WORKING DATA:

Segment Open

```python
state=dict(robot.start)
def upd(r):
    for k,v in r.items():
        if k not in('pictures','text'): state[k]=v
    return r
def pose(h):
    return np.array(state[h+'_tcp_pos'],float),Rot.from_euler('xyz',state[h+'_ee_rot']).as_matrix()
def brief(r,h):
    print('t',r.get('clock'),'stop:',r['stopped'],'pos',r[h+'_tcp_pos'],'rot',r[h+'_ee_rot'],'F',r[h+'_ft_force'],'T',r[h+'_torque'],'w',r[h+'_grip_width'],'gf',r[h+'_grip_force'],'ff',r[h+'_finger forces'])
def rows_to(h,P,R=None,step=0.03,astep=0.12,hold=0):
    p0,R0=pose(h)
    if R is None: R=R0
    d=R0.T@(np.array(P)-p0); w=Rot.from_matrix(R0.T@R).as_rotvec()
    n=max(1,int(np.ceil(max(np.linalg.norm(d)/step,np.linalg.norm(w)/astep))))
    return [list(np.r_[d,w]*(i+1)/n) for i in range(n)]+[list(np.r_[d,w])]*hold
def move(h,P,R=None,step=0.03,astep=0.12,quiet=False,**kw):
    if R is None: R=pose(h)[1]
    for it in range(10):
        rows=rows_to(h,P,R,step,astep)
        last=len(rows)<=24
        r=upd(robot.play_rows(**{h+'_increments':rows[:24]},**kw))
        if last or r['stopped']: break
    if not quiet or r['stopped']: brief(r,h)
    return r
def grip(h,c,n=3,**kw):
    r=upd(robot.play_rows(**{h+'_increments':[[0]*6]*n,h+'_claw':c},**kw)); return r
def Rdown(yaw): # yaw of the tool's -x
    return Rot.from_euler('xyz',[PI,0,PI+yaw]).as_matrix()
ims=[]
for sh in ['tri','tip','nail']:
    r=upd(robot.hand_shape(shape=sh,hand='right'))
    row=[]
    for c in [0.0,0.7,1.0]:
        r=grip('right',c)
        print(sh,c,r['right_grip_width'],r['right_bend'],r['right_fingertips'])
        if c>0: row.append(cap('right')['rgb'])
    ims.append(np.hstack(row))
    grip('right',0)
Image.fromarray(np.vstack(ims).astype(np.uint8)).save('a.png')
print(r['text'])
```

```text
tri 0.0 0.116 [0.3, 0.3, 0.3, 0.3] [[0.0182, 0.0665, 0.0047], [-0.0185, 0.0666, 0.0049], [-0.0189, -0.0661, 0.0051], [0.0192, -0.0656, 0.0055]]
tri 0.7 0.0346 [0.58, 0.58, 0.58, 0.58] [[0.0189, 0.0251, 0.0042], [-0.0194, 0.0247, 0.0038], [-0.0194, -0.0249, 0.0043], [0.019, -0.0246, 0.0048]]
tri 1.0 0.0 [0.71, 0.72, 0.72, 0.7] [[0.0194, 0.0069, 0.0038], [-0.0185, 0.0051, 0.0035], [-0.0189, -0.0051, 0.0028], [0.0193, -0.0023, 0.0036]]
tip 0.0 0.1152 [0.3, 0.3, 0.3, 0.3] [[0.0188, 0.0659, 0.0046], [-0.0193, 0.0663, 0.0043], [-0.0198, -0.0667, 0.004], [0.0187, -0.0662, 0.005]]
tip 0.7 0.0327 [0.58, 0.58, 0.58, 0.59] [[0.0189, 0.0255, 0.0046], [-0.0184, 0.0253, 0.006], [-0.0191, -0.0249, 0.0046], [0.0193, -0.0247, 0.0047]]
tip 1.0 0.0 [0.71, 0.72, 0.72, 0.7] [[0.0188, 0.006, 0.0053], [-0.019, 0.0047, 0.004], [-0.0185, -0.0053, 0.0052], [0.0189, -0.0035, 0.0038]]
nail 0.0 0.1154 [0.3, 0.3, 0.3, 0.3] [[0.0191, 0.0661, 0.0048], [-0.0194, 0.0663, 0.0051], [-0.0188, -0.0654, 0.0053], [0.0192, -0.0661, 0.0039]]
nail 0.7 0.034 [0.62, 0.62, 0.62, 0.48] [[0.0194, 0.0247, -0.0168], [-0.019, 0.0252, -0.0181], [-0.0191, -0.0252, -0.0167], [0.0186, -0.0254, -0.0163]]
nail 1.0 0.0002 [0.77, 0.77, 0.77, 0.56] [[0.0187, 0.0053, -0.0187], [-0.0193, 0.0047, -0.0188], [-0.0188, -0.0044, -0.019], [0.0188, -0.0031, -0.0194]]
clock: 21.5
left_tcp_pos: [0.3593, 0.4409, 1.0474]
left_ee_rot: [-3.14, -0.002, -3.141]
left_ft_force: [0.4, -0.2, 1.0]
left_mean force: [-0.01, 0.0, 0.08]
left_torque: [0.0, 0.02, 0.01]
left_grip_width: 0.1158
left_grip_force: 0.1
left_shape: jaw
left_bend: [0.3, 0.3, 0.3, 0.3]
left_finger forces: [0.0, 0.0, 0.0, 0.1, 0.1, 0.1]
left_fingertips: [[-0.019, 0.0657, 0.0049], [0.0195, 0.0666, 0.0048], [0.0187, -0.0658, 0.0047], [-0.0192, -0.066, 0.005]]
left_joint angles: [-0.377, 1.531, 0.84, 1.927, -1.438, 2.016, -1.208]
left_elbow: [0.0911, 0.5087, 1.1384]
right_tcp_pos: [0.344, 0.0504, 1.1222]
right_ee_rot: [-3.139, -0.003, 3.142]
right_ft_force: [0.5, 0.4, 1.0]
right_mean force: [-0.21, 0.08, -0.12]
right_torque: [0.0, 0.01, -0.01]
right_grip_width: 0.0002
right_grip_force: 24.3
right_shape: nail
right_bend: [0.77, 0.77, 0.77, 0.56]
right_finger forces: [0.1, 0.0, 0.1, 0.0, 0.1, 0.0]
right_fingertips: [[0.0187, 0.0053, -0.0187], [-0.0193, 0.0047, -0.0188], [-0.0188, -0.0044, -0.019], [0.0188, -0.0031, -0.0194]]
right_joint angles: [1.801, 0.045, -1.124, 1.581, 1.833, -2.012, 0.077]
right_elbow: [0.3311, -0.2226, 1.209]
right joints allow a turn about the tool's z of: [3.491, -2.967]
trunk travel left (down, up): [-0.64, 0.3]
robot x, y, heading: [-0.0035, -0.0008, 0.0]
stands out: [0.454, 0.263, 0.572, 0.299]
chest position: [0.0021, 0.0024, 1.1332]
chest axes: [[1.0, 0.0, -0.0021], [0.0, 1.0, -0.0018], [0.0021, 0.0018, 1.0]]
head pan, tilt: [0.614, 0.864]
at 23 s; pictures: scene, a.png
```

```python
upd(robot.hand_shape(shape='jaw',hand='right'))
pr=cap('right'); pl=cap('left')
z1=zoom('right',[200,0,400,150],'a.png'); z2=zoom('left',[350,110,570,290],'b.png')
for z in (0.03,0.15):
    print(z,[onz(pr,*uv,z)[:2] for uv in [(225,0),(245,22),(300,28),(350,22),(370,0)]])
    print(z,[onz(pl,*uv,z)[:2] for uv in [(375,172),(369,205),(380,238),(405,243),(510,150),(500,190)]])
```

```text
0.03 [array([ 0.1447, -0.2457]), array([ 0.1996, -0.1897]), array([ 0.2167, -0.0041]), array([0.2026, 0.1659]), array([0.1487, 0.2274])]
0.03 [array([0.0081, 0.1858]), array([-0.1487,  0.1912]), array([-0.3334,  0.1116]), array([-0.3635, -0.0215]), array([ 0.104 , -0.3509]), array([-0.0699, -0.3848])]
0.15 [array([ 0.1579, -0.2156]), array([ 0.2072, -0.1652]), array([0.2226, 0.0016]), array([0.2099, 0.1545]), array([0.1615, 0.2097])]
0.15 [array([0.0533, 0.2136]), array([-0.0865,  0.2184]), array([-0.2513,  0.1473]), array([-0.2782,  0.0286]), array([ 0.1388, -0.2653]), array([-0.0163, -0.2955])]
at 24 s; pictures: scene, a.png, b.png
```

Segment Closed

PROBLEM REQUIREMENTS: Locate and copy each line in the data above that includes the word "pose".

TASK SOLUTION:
def pose(h):
    p0,R0=pose(h)
    if R is None: R=pose(h)[1]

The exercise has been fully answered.